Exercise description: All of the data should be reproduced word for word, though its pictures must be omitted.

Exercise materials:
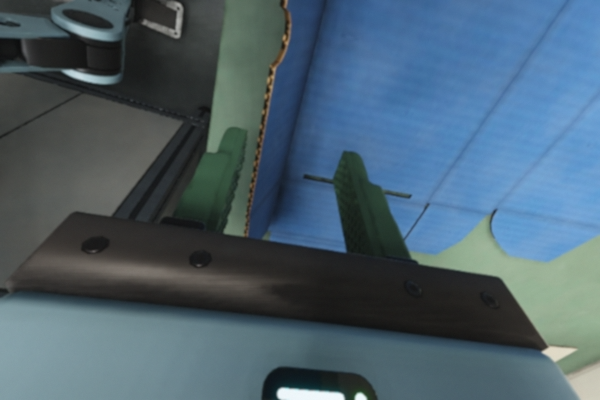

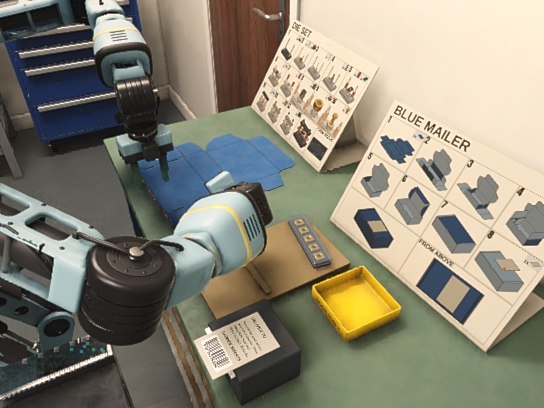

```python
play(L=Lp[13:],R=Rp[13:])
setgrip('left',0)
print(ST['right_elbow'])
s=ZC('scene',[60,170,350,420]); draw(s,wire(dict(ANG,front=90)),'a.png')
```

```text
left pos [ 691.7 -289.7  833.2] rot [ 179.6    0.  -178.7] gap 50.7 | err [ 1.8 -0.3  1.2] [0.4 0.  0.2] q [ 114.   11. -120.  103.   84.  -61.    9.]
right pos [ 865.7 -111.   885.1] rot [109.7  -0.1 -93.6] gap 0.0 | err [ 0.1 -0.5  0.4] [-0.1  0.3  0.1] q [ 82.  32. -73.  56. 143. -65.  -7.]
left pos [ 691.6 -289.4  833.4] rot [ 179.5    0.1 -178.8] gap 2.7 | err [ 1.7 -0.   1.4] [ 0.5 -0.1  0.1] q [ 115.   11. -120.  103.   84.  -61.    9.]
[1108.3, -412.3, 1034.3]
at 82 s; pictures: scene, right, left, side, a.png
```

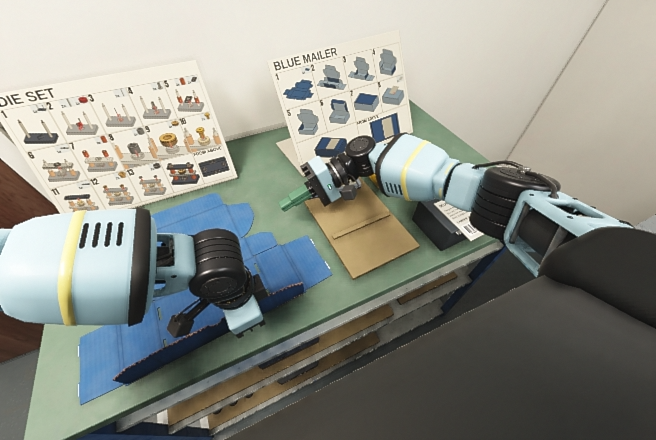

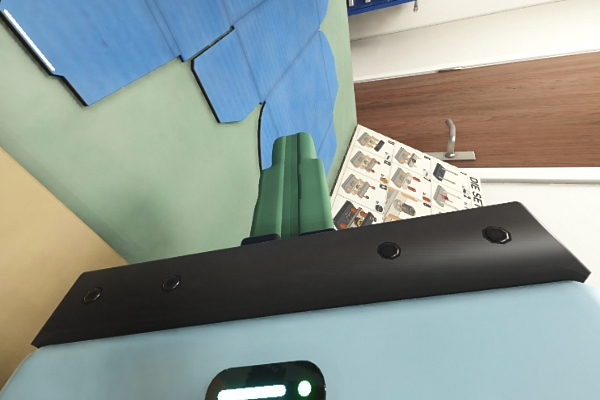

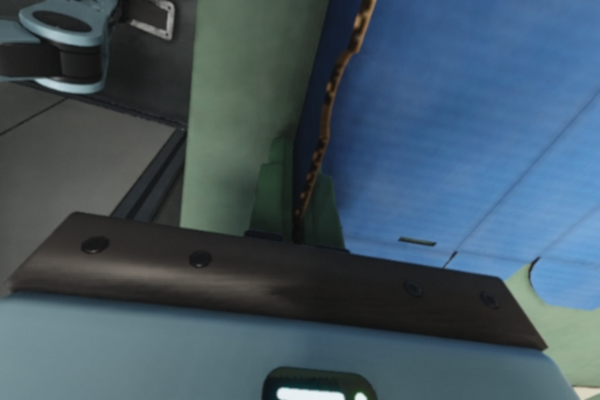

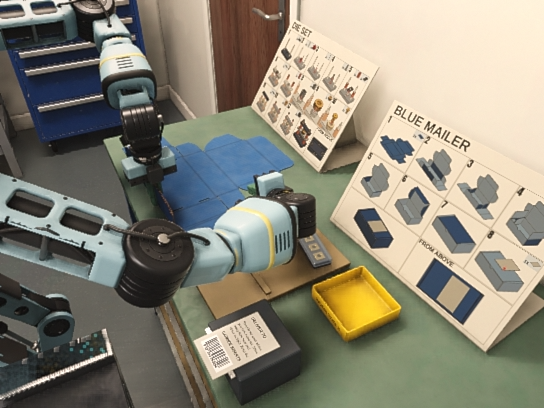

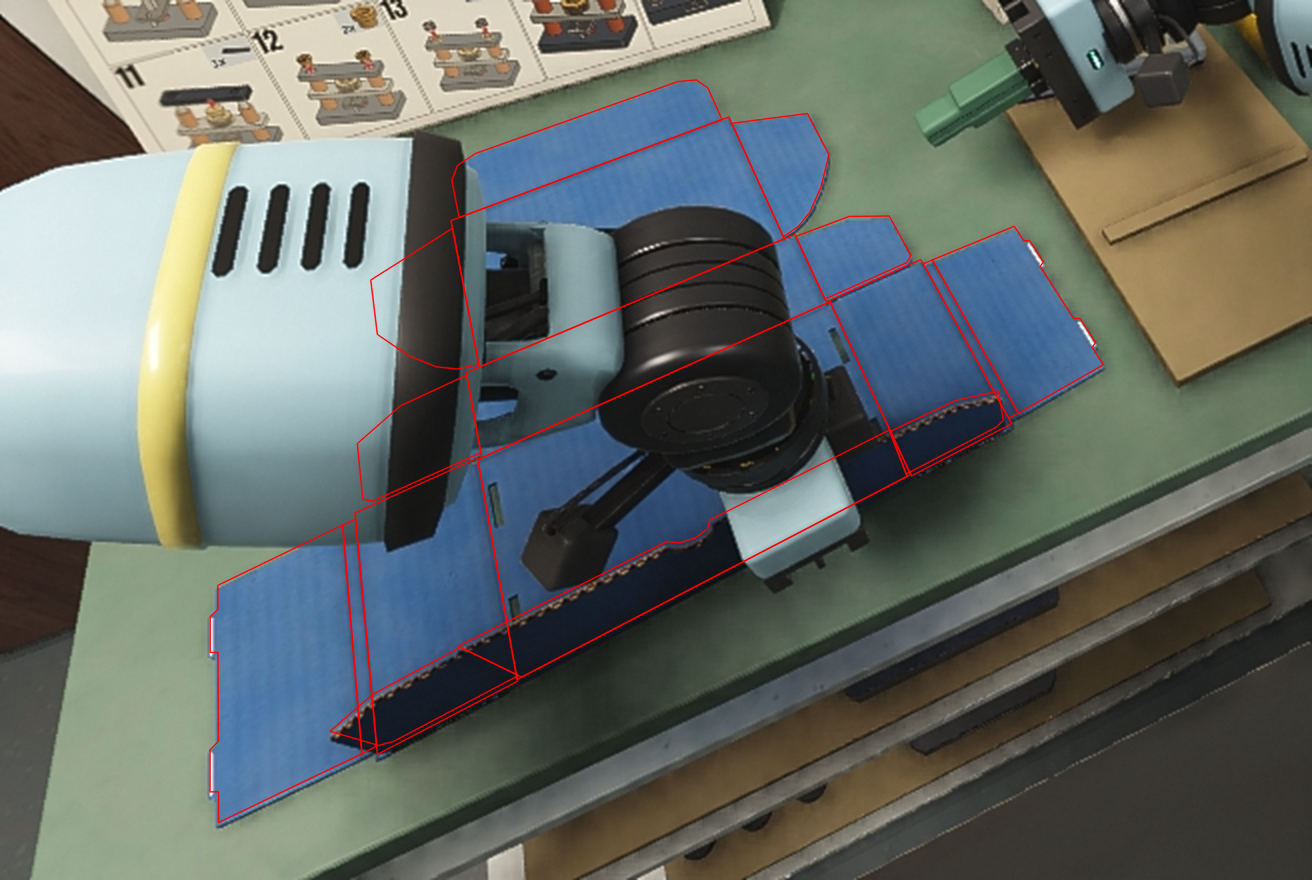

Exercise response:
```python
play(L=Lp[13:],R=Rp[13:])
setgrip('left',0)
print(ST['right_elbow'])
s=ZC('scene',[60,170,350,420]); draw(s,wire(dict(ANG,front=90)),'a.png')
```

```text
left pos [ 691.7 -289.7  833.2] rot [ 179.6    0.  -178.7] gap 50.7 | err [ 1.8 -0.3  1.2] [0.4 0.  0.2] q [ 114.   11. -120.  103.   84.  -61.    9.]
right pos [ 865.7 -111.   885.1] rot [109.7  -0.1 -93.6] gap 0.0 | err [ 0.1 -0.5  0.4] [-0.1  0.3  0.1] q [ 82.  32. -73.  56. 143. -65.  -7.]
left pos [ 691.6 -289.4  833.4] rot [ 179.5    0.1 -178.8] gap 2.7 | err [ 1.7 -0.   1.4] [ 0.5 -0.1  0.1] q [ 115.   11. -120.  103.   84.  -61.    9.]
[1108.3, -412.3, 1034.3]
at 82 s; pictures: scene, right, left, side, a.png
```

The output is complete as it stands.